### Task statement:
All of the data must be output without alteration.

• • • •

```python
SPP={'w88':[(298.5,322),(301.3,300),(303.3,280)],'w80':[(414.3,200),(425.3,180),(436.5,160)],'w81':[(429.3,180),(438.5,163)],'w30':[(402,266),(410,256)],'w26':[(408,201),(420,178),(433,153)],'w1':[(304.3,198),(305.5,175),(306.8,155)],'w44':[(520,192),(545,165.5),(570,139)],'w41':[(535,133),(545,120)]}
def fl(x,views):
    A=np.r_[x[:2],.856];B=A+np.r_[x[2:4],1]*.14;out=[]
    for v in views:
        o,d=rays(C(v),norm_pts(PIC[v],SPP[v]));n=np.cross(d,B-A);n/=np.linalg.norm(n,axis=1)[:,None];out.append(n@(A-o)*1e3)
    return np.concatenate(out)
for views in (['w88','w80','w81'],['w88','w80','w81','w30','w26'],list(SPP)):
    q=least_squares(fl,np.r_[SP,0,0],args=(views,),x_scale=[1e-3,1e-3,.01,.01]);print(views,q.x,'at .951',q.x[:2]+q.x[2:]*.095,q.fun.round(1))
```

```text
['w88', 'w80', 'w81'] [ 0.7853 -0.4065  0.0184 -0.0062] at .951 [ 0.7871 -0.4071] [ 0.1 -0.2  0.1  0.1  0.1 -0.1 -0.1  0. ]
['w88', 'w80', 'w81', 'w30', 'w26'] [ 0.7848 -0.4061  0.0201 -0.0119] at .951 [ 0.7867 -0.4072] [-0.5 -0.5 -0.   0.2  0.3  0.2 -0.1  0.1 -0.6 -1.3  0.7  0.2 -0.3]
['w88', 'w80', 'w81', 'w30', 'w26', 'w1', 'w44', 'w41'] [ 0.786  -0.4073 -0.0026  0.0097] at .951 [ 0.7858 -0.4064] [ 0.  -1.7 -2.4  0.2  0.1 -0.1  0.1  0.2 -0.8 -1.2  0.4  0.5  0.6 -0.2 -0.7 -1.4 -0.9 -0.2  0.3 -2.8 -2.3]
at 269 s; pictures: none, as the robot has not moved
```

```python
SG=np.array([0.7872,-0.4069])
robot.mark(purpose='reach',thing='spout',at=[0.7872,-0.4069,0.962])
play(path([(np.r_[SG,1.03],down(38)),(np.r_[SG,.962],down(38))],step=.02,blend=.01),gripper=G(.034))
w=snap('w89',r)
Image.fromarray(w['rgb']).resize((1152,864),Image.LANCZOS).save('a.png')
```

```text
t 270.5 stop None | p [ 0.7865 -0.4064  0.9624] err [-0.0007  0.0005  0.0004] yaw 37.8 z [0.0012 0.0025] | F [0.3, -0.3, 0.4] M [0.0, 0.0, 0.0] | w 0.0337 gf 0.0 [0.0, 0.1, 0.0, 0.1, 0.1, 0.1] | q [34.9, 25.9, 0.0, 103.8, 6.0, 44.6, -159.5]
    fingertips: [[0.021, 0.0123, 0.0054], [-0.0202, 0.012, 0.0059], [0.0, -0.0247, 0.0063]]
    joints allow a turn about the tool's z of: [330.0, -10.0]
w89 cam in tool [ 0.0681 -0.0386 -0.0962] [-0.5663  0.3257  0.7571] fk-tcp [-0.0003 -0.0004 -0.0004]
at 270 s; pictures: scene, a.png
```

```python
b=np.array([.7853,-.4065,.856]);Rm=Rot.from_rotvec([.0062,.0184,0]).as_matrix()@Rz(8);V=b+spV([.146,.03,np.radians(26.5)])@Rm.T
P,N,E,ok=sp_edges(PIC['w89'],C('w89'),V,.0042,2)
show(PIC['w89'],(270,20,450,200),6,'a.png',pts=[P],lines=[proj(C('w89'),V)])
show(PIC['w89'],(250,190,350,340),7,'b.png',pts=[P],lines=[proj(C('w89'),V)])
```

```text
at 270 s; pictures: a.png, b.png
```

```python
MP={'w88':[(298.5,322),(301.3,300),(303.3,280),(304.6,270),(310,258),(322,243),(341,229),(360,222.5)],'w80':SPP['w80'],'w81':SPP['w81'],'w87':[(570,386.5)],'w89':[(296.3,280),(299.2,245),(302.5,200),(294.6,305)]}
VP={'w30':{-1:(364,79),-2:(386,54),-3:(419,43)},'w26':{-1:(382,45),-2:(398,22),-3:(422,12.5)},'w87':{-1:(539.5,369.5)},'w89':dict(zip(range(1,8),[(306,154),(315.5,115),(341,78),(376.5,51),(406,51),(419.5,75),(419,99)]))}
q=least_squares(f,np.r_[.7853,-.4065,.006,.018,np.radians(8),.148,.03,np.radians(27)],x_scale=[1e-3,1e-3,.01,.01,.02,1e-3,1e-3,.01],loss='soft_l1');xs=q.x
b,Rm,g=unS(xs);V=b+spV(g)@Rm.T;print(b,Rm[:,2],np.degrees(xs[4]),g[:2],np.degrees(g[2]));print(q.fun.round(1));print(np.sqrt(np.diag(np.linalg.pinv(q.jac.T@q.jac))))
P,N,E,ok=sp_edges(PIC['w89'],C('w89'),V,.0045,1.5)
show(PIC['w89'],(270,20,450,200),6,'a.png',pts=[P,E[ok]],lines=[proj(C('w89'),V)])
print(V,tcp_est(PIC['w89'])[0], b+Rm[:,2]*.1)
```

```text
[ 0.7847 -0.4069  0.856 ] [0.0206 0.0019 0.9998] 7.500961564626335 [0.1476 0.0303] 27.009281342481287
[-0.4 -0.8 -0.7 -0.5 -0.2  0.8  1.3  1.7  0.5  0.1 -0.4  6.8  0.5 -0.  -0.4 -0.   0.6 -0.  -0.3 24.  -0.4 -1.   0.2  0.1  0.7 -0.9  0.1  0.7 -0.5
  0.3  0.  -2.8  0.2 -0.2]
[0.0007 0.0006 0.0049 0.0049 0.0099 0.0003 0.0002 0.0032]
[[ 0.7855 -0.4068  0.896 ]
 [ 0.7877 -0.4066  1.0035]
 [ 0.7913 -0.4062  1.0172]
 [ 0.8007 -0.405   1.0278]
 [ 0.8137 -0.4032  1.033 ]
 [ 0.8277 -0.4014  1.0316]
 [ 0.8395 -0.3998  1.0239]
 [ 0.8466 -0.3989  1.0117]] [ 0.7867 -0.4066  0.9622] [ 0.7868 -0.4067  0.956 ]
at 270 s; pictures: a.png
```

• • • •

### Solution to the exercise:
```python
SPP={'w88':[(298.5,322),(301.3,300),(303.3,280)],'w80':[(414.3,200),(425.3,180),(436.5,160)],'w81':[(429.3,180),(438.5,163)],'w30':[(402,266),(410,256)],'w26':[(408,201),(420,178),(433,153)],'w1':[(304.3,198),(305.5,175),(306.8,155)],'w44':[(520,192),(545,165.5),(570,139)],'w41':[(535,133),(545,120)]}
def fl(x,views):
    A=np.r_[x[:2],.856];B=A+np.r_[x[2:4],1]*.14;out=[]
    for v in views:
        o,d=rays(C(v),norm_pts(PIC[v],SPP[v]));n=np.cross(d,B-A);n/=np.linalg.norm(n,axis=1)[:,None];out.append(n@(A-o)*1e3)
    return np.concatenate(out)
for views in (['w88','w80','w81'],['w88','w80','w81','w30','w26'],list(SPP)):
    q=least_squares(fl,np.r_[SP,0,0],args=(views,),x_scale=[1e-3,1e-3,.01,.01]);print(views,q.x,'at .951',q.x[:2]+q.x[2:]*.095,q.fun.round(1))
```

```text
['w88', 'w80', 'w81'] [ 0.7853 -0.4065  0.0184 -0.0062] at .951 [ 0.7871 -0.4071] [ 0.1 -0.2  0.1  0.1  0.1 -0.1 -0.1  0. ]
['w88', 'w80', 'w81', 'w30', 'w26'] [ 0.7848 -0.4061  0.0201 -0.0119] at .951 [ 0.7867 -0.4072] [-0.5 -0.5 -0.   0.2  0.3  0.2 -0.1  0.1 -0.6 -1.3  0.7  0.2 -0.3]
['w88', 'w80', 'w81', 'w30', 'w26', 'w1', 'w44', 'w41'] [ 0.786  -0.4073 -0.0026  0.0097] at .951 [ 0.7858 -0.4064] [ 0.  -1.7 -2.4  0.2  0.1 -0.1  0.1  0.2 -0.8 -1.2  0.4  0.5  0.6 -0.2 -0.7 -1.4 -0.9 -0.2  0.3 -2.8 -2.3]
at 269 s; pictures: none, as the robot has not moved
```

```python
SG=np.array([0.7872,-0.4069])
robot.mark(purpose='reach',thing='spout',at=[0.7872,-0.4069,0.962])
play(path([(np.r_[SG,1.03],down(38)),(np.r_[SG,.962],down(38))],step=.02,blend=.01),gripper=G(.034))
w=snap('w89',r)
Image.fromarray(w['rgb']).resize((1152,864),Image.LANCZOS).save('a.png')
```

```text
t 270.5 stop None | p [ 0.7865 -0.4064  0.9624] err [-0.0007  0.0005  0.0004] yaw 37.8 z [0.0012 0.0025] | F [0.3, -0.3, 0.4] M [0.0, 0.0, 0.0] | w 0.0337 gf 0.0 [0.0, 0.1, 0.0, 0.1, 0.1, 0.1] | q [34.9, 25.9, 0.0, 103.8, 6.0, 44.6, -159.5]
    fingertips: [[0.021, 0.0123, 0.0054], [-0.0202, 0.012, 0.0059], [0.0, -0.0247, 0.0063]]
    joints allow a turn about the tool's z of: [330.0, -10.0]
w89 cam in tool [ 0.0681 -0.0386 -0.0962] [-0.5663  0.3257  0.7571] fk-tcp [-0.0003 -0.0004 -0.0004]
at 270 s; pictures: scene, a.png
```

```python
b=np.array([.7853,-.4065,.856]);Rm=Rot.from_rotvec([.0062,.0184,0]).as_matrix()@Rz(8);V=b+spV([.146,.03,np.radians(26.5)])@Rm.T
P,N,E,ok=sp_edges(PIC['w89'],C('w89'),V,.0042,2)
show(PIC['w89'],(270,20,450,200),6,'a.png',pts=[P],lines=[proj(C('w89'),V)])
show(PIC['w89'],(250,190,350,340),7,'b.png',pts=[P],lines=[proj(C('w89'),V)])
```

```text
at 270 s; pictures: a.png, b.png
```

```python
MP={'w88':[(298.5,322),(301.3,300),(303.3,280),(304.6,270),(310,258),(322,243),(341,229),(360,222.5)],'w80':SPP['w80'],'w81':SPP['w81'],'w87':[(570,386.5)],'w89':[(296.3,280),(299.2,245),(302.5,200),(294.6,305)]}
VP={'w30':{-1:(364,79),-2:(386,54),-3:(419,43)},'w26':{-1:(382,45),-2:(398,22),-3:(422,12.5)},'w87':{-1:(539.5,369.5)},'w89':dict(zip(range(1,8),[(306,154),(315.5,115),(341,78),(376.5,51),(406,51),(419.5,75),(419,99)]))}
q=least_squares(f,np.r_[.7853,-.4065,.006,.018,np.radians(8),.148,.03,np.radians(27)],x_scale=[1e-3,1e-3,.01,.01,.02,1e-3,1e-3,.01],loss='soft_l1');xs=q.x
b,Rm,g=unS(xs);V=b+spV(g)@Rm.T;print(b,Rm[:,2],np.degrees(xs[4]),g[:2],np.degrees(g[2]));print(q.fun.round(1));print(np.sqrt(np.diag(np.linalg.pinv(q.jac.T@q.jac))))
P,N,E,ok=sp_edges(PIC['w89'],C('w89'),V,.0045,1.5)
show(PIC['w89'],(270,20,450,200),6,'a.png',pts=[P,E[ok]],lines=[proj(C('w89'),V)])
print(V,tcp_est(PIC['w89'])[0], b+Rm[:,2]*.1)
```

```text
[ 0.7847 -0.4069  0.856 ] [0.0206 0.0019 0.9998] 7.500961564626335 [0.1476 0.0303] 27.009281342481287
[-0.4 -0.8 -0.7 -0.5 -0.2  0.8  1.3  1.7  0.5  0.1 -0.4  6.8  0.5 -0.  -0.4 -0.   0.6 -0.  -0.3 24.  -0.4 -1.   0.2  0.1  0.7 -0.9  0.1  0.7 -0.5
  0.3  0.  -2.8  0.2 -0.2]
[0.0007 0.0006 0.0049 0.0049 0.0099 0.0003 0.0002 0.0032]
[[ 0.7855 -0.4068  0.896 ]
 [ 0.7877 -0.4066  1.0035]
 [ 0.7913 -0.4062  1.0172]
 [ 0.8007 -0.405   1.0278]
 [ 0.8137 -0.4032  1.033 ]
 [ 0.8277 -0.4014  1.0316]
 [ 0.8395 -0.3998  1.0239]
 [ 0.8466 -0.3989  1.0117]] [ 0.7867 -0.4066  0.9622] [ 0.7868 -0.4067  0.956 ]
at 270 s; pictures: a.png
```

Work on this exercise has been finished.